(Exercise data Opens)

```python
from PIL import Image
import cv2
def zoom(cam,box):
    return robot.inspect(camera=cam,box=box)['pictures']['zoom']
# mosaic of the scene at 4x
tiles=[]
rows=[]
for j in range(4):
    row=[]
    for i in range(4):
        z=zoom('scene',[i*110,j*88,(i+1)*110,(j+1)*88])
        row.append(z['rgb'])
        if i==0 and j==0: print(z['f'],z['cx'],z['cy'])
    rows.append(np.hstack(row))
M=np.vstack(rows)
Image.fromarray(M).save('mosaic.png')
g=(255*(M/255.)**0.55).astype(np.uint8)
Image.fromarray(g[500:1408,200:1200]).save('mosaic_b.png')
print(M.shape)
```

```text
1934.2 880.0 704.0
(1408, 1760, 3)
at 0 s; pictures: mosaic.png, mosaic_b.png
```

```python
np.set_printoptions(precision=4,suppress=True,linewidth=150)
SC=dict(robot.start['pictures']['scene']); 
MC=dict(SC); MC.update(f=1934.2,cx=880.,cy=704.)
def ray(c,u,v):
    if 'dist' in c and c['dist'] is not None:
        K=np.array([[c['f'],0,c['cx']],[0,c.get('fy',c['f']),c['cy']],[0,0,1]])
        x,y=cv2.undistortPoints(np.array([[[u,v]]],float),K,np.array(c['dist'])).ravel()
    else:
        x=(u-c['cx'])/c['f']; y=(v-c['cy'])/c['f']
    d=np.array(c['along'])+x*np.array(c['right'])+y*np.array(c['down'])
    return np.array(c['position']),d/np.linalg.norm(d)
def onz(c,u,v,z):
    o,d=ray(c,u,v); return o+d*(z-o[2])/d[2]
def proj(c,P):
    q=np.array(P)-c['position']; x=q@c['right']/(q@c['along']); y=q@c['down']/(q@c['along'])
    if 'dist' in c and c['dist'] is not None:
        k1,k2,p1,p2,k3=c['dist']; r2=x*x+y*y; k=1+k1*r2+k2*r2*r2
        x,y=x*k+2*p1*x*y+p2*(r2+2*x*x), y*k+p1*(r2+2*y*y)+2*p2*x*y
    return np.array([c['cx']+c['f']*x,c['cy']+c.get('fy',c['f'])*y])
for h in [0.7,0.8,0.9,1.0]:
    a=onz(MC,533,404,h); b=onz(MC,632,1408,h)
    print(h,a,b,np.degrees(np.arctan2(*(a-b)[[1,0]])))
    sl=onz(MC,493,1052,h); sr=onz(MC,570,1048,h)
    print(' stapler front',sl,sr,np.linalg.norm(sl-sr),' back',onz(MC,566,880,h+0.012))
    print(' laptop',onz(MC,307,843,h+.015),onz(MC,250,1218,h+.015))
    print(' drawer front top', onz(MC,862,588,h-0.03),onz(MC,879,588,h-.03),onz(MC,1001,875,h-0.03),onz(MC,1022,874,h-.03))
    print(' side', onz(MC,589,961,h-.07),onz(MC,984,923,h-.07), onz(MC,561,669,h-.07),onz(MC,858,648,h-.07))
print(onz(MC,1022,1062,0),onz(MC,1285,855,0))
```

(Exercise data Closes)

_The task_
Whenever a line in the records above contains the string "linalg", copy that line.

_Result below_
    return np.array(c['position']),d/np.linalg.norm(d)
    print(' stapler front',sl,sr,np.linalg.norm(sl-sr),' back',onz(MC,566,880,h+0.012))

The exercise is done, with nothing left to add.